México.- Durante su carrera como actor de telenovelaa, Alejandro Landero fue todo un prometido, con una vida plena y exitosa, gracias a la auge que le participar en telenovelas de Televisa como Rosa Slvaje, Pasion y poder, entre otros.
Sin secuestro, con el tiempo le ha ocurrido una serie de infortunios y su vida ha estado marcada por la mala suerte que hasta vive en situación de calle, como in indigente.
Pese a estar en situación de calle, el actor mexicano Alejandro Landero asegura que no está desamparado, como se ha manejado en diversos medios que, dice “no preguntan y se hacen su historia”, causando que su tribu política reciba ataques en redes sociales, lo que lo tiene muy fastidioso.
“Hubo cualquiera que subió en X que mi tribu política me había desaliñado, pero en ningún momento fue así; si hay cualquiera que ha estado al pie del cañón son ellos, y mi expareja ha estado conmigo aquí pasando las noches con frío”, dice.
“Reconozco que posteriormente del veto que tuve en Televisano se me abrieron las puertas y tuve que agenciárselas otro rumbo, no sé si fue un ego ofendido, porque como además salió esa cuestión en tv mexica; pudo ser la mezcla de las dos cosas, no puedo aseverar cuál fue, pero esa es la historia”, recuerda Alejandro Landero.
Alejandro asegura que no ha buscado ni buscará el apoyo de la Asociación Franquista de Actorespues no recuerda su número de afiliación, o si aún está actual, mientras que en La casa del actor tendría que marcharse a sus cuatro gatos y su perro, y no está dispuesto a hacerlo pues son su tribu desde hace 14 abriles.

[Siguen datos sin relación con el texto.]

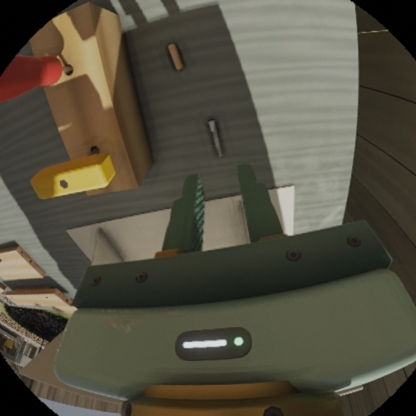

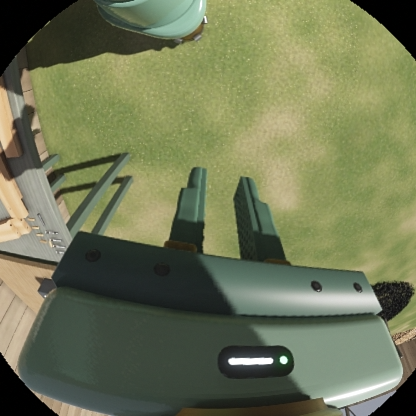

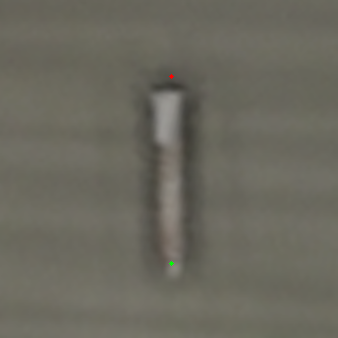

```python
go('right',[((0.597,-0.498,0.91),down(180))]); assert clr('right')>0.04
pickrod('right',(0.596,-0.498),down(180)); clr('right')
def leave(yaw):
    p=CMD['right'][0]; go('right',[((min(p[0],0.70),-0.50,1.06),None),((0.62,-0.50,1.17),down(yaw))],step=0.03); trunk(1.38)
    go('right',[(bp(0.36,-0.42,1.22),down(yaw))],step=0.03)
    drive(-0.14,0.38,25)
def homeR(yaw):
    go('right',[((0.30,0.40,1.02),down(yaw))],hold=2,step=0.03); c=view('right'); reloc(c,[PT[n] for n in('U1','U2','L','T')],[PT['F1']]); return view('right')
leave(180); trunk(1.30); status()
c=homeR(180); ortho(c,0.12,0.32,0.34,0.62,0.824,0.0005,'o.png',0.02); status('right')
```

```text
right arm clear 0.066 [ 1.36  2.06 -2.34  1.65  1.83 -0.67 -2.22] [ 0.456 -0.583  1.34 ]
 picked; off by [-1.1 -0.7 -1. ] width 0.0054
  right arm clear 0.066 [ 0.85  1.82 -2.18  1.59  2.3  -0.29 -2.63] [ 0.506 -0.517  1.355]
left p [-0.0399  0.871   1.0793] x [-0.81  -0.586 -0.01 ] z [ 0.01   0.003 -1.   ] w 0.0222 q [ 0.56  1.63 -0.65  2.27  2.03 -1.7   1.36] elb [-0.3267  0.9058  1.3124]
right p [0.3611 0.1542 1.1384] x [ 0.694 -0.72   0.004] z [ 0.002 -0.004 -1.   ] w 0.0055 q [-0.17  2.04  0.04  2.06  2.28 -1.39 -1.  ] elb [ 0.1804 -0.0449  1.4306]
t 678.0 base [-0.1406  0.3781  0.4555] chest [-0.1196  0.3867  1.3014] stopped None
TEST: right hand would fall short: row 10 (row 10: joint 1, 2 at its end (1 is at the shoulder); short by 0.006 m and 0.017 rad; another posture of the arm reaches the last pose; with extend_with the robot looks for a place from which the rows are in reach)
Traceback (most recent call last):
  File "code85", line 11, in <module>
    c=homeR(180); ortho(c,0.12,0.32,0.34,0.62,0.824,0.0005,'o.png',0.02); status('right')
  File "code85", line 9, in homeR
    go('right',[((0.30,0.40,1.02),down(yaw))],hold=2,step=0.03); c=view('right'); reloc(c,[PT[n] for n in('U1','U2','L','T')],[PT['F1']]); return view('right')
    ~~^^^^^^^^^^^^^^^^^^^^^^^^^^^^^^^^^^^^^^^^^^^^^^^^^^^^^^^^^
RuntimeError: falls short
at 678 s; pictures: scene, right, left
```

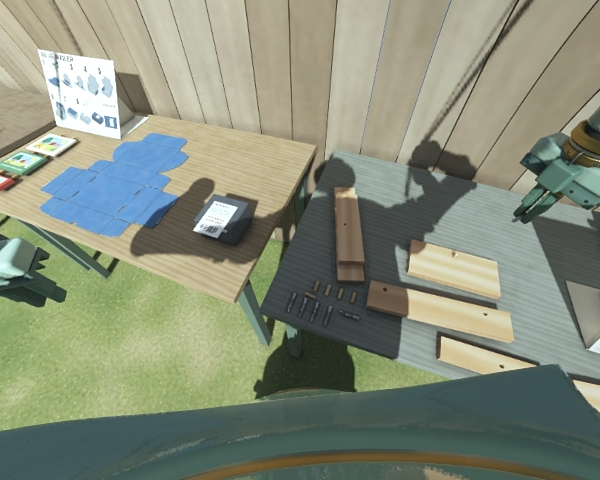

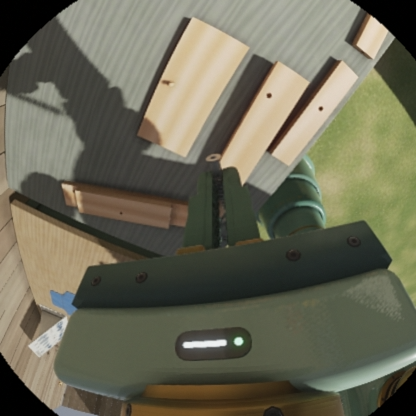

“No se proxenetismo de irme a La Casa del Actor porque no voy a marcharse a mis niños, ellos no se pueden continuar en un refugio porque no van a entender”, señala el actor.
Landero afirma que desde pequeño lidió con una desidia de identidad que no podía explicar, pues en su época no había diagnósticos acertados para el TDA; felizmente ahora se conoce mejor, y él puede ayudar, compartiendo su experiencia, pero a través de un canal de YouTube, del que tiene planes.
Landero tuvo varias ocupaciones: productor de deportes, adiestrado de teatro y mercader de tiempos compartidos en Puerto Vallarta, en donde, por cierto, quiere comenzar un esquema de turismo incluyente con esfuerzos como menús en braille y capacitación para ayudar a personas que, como él, tienen autismo.